Mark Wood is in no mood to mention the “R” word. In fact, his jovial mood is almost cut dead by reference to the England management’s talk of him being rested at some stage during this Ashes summer to protect his injury-prone body.
“I definitely don’t want to miss games for England,” he says emphatically. “I have had a good rest. We have got some good fast-bowling stocks, and say the next one to come in took five wickets, then I am out of the team and can’t get back in.
“Being rested then looks pretty stupid. I wouldn’t want to give anyone else an opportunity. I want to cement that spot.”
The subject is a sensitive one for Wood, 25, precisely because he knows that England, aware that the Durham fast-bowler has never before played more than three successive first-class games, may decide to leave him out of either the Third Test against Australia at Edgbaston, which starts on Wednesday, or the one that follows at Trent Bridge.
Just four Tests into his international career, Wood already looks like a bowler worth managing carefully, injuries restricting him to just 24 first-class matches before he made his Test debut this summer. His performance in that Ashes opener at Cardiff, where his four wickets did not truly reflect the quality of his bowling, was an indication of just how good he can be.
England won that match by 169 runs, but received a brutal reality check a week later at Lord’s, losing by 405 runs in what represented their heaviest Ashes defeat since 1948.

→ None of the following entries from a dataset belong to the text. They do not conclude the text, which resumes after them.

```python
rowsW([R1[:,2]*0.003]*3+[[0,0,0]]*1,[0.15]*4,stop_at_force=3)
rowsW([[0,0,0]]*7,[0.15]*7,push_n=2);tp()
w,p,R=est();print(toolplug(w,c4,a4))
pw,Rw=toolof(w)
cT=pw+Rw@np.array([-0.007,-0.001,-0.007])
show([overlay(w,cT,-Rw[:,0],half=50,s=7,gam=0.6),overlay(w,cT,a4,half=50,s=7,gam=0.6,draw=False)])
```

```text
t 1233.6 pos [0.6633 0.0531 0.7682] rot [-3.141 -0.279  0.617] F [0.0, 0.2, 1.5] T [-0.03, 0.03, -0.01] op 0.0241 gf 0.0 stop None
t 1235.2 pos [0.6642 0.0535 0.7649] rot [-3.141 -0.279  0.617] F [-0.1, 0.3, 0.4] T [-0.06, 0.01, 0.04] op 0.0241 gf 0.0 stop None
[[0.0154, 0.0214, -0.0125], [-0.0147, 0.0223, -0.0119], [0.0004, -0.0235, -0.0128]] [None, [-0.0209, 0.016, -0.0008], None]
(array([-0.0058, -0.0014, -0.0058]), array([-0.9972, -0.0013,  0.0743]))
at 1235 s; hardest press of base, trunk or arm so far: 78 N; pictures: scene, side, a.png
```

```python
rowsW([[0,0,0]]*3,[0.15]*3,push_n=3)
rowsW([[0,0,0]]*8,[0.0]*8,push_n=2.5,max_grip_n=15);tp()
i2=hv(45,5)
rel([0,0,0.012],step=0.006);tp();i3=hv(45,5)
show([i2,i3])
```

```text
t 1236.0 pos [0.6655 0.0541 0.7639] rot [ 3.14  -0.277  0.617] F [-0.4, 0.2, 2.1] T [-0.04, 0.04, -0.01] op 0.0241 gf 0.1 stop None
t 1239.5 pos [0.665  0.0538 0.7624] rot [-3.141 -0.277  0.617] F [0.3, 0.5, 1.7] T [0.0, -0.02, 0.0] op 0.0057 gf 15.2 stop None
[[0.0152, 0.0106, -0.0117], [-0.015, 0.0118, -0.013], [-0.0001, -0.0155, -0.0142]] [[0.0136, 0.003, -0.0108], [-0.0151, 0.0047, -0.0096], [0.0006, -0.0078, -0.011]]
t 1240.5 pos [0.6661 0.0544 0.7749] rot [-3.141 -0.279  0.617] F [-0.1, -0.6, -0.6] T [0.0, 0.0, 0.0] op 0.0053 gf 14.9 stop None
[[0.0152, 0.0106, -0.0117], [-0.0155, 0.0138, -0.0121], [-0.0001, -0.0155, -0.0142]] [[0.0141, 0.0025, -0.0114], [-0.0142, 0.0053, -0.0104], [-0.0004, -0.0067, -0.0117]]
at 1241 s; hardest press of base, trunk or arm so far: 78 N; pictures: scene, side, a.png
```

Of England’s bowlers, Wood in particular struggled on a flat pitch, his pace markedly down, and there was talk that back-to-back Tests had taken their toll on his suspect body.
His whippy action is reminiscent of Simon Jones, and England know they have a responsibility to ensure Wood does not suffer the same fate as the 2005 Ashes winner, whose body gave out just 18 Tests into what could have been a great international career.
Wood, fresh from a week’s rest at home in the North-east, is not thinking about next month or next year, but focusing on the here and now.
“The management have asked me how my body is and how I feel, not [saying], ‘You are going to be rested’,” he says. “It was noticed my pace is down at times when it is a flat pitch and you don’t want to concede runs, so you bowl within yourself. I was consciously bowling within myself at Lord’s but I was down on pace.
“It’s just something I’ll look at and have to work on. But I’ve only played four Tests and I’d say the more I play the better I’ll get. There is only way I am going to get better and that is by playing back-to-back Tests. I have done well at Trent Bridge and I want the next game at Edgbaston.”
As well as the physical demands of an Ashes series, Wood is also finding out it can take a mental toll as well – in his case affecting his sleep. “It’s class, but the difference is the hype that surrounds the Ashes,” he says. “The whole intensity, pressure – you feel the nation on you a little bit. You’re desperate to do well for everyone.
“I find it hard to sleep the night before a game. My mind is in overdrive and it gets to you. It keeps happening but it is just excitement. I wake up every so often and go to the toilet and go back to sleep and then wake up thinking, ‘I hope I bowl better than I did yesterday’ and go back to sleep again, and wake up thinking, ‘I hope I score a few runs’.”
It is that excitement of an Australia Test series that first got Wood – a boyhood Wimbledon fan because he thought his dad looked like their goalkeeper, Hans Segers – hooked on cricket.
A decade ago, as a schoolboy Wood was mesmerised by the conclusion to the Edgbaston Test, when Steve Harmison, a friend and fellow Ashington Cricket Club member, took the final wicket of Australia’s Michael Kasprowicz to seal an epic two-run win.
Harmison has remained a mentor to Wood at Durham and is a constant source of advice, but it that match-winning moment in one of the greatest Tests of all that remains an inspiration to Wood.
“I watched it at Ashington because Harmy was playing and he was a big hero for everyone at the club,” he says. “I remember everyone was going mad – chairs getting kicked over – it was fantastic.
“It was the greatest series that I have ever watched, and to have somebody from your home town in it was fantastic. I would love to put a performance in like that. It is exciting for us as players now to try and emulate that.”
If, like that golden summer 10 years ago, England do go on to regain the Ashes, Wood will hope to have played a full part, even if his body and mind are shattered come the end of play.